Artikel tersebut berpendapat bahwa setelah aset semacam ini dilacak di blockchain, tidak hanya terjadi pendaftaran digital, tetapi juga dapat digunakan lebih lanjut untuk jaminan, transfer lintas batas, penyelesaian otomatis, dan alokasi likuiditas. Bagi institusi, ini berarti ada potensi peningkatan dalam kecepatan penyelesaian, efisiensi putaran dana, dan kemampuan kolaborasi lintas pasar.
XRPL menarik skenario institusional
Laporan mengaitkan ekspansi terbaru XRPL dengan beberapa fitur dasar, termasuk kecepatan penyelesaian yang lebih cepat, biaya transaksi yang lebih rendah, serta kemampuan penerbitan token asli di rantai. Infrastruktur semacam ini lebih mudah diterapkan pada skenario seperti pembayaran, valuta asing, pinjaman, dan pasar kredit bagi lembaga yang perlu menangani transfer skala besar dan penerbitan aset.
Artikel tersebut juga menyebutkan bahwa Ripple berpartisipasi dalam kegiatan seperti SwissHacks 2026, sedang mendorong pengembang untuk membuat aplikasi seputar pembayaran, valuta asing, pinjaman, pasar kredit, dan agen keuangan berbasis AI, demi memperluas cakupan ekosistem XRPL.

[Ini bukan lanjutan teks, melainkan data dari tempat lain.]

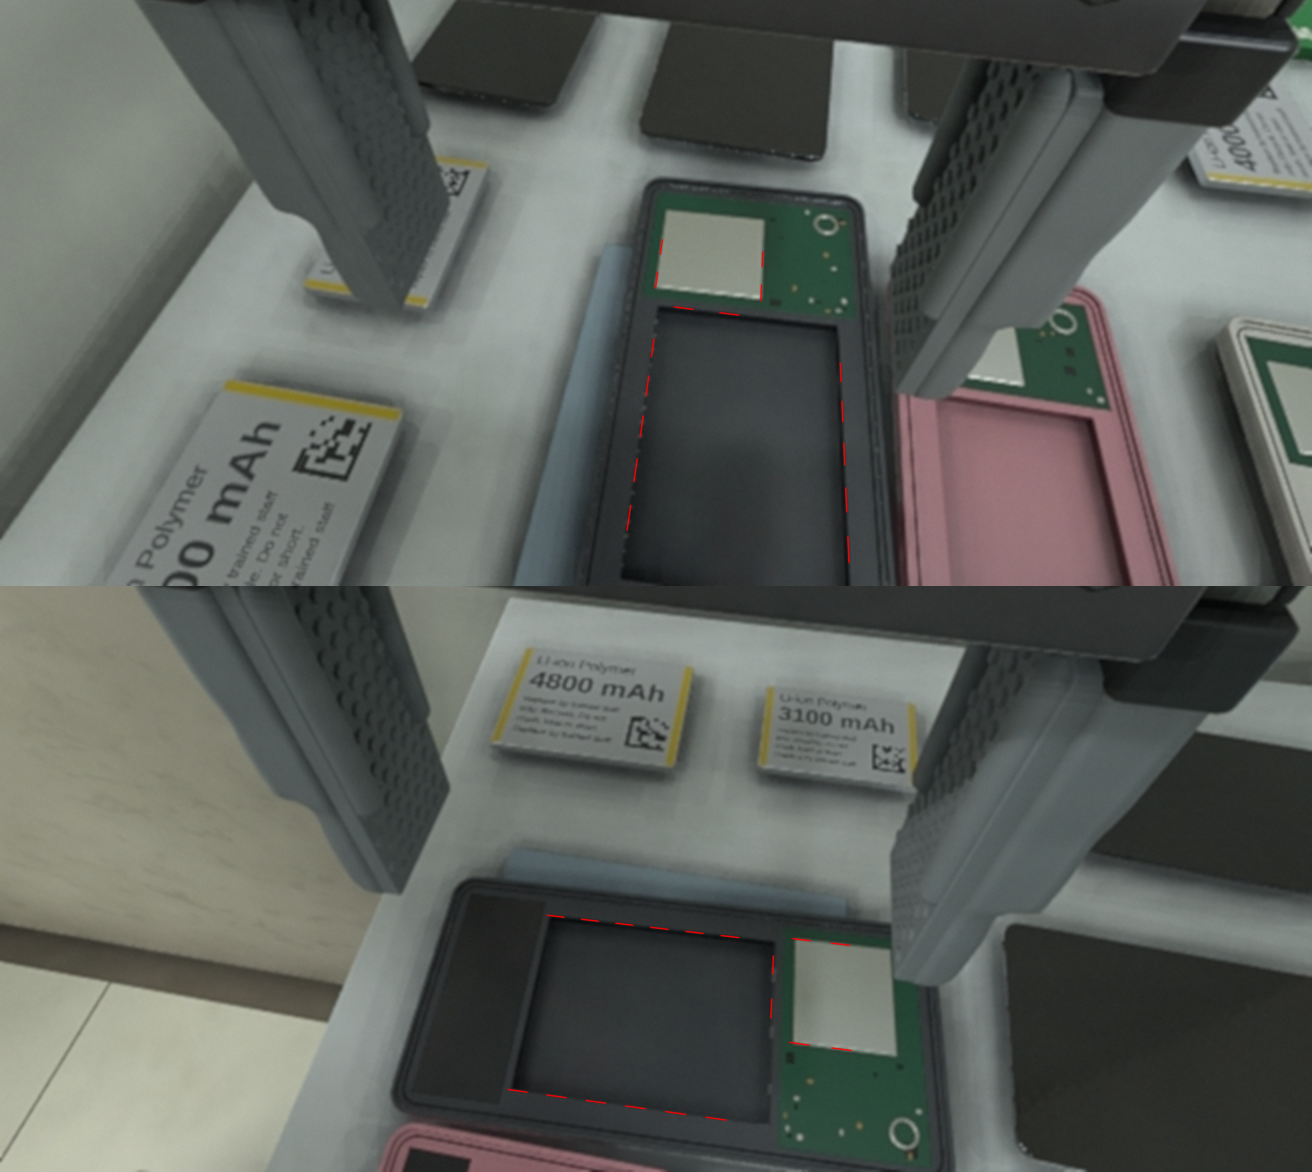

RLUSD dan aktivitas on-chain meningkat
Selain ekspansi aset RWA, likuiditas stablecoin di ekosistem XRPL juga meningkat. Artikel tersebut menyatakan bahwa RLUSD baru-baru ini mencatat penerbitan terbesar sepanjang masa di XRPL, yang mencerminkan peningkatan permintaan pasar terhadap alat penyelesaian stabil di rantai.
Sementara itu, penggunaan jaringan XRPL meningkat ke level tertinggi dalam dua bulan. Laporan mengaitkan perubahan ini dengan kemajuan serangkaian proyek tokenisasi baru, termasuk aset yang didukung energi dan proyek aset nyata muncul lainnya.
Secara keseluruhan, artikel ulasan ini menyimpulkan bahwa seiring dengan terus berlanjutnya tokenisasi aset keuangan tradisional, XRPL berusaha memperluas dirinya dari jaringan pembayaran menjadi infrastruktur keuangan berbasis rantai yang mendukung aliran dana institusional.